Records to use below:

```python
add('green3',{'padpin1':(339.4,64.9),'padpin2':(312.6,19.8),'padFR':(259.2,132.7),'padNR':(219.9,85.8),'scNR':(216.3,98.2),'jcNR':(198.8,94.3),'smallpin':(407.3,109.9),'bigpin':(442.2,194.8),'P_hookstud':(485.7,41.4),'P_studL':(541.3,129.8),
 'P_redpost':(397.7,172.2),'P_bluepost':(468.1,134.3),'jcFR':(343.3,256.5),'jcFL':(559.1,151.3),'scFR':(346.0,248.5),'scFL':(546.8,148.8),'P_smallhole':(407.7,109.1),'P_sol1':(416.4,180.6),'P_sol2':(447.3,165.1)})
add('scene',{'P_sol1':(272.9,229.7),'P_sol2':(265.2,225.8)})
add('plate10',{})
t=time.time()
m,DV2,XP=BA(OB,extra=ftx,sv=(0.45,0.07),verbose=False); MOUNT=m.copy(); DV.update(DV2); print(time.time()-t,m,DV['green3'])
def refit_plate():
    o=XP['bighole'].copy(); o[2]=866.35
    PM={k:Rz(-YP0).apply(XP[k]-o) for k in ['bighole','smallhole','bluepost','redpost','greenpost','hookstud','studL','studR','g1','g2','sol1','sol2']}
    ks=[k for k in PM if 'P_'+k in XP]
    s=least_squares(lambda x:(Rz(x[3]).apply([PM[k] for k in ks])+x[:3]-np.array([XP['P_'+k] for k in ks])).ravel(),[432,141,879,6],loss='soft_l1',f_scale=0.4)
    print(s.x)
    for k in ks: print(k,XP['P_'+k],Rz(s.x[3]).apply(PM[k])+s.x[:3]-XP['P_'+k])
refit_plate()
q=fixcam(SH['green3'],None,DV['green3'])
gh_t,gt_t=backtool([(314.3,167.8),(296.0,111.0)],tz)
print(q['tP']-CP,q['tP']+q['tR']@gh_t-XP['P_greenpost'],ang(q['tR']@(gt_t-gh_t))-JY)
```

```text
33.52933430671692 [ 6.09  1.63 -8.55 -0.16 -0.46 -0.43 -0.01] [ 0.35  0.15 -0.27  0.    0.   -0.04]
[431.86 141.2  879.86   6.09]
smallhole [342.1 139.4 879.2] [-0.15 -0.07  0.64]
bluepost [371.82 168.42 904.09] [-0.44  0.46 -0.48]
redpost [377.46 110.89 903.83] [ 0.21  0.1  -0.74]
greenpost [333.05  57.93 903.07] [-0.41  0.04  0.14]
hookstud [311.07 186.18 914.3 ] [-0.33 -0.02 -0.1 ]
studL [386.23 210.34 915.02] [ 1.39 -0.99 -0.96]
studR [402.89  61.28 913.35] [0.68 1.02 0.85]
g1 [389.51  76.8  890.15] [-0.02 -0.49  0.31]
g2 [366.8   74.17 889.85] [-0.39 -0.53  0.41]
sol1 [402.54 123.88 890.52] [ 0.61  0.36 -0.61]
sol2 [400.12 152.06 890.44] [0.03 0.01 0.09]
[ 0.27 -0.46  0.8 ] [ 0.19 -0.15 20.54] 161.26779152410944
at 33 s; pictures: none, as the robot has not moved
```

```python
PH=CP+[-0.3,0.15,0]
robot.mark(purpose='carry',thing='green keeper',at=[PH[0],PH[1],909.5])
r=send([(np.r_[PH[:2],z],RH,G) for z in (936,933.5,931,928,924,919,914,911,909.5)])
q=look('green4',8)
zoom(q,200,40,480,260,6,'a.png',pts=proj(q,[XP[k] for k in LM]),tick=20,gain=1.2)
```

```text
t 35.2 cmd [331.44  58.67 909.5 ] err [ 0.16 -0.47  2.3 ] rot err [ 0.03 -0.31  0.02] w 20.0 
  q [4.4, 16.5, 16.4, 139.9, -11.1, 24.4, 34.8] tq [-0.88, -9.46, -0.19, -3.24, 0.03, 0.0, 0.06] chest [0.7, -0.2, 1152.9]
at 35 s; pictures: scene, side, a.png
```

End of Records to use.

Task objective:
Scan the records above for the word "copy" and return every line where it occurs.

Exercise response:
m,DV2,XP=BA(OB,extra=ftx,sv=(0.45,0.07),verbose=False); MOUNT=m.copy(); DV.update(DV2); print(time.time()-t,m,DV['green3'])
    o=XP['bighole'].copy(); o[2]=866.35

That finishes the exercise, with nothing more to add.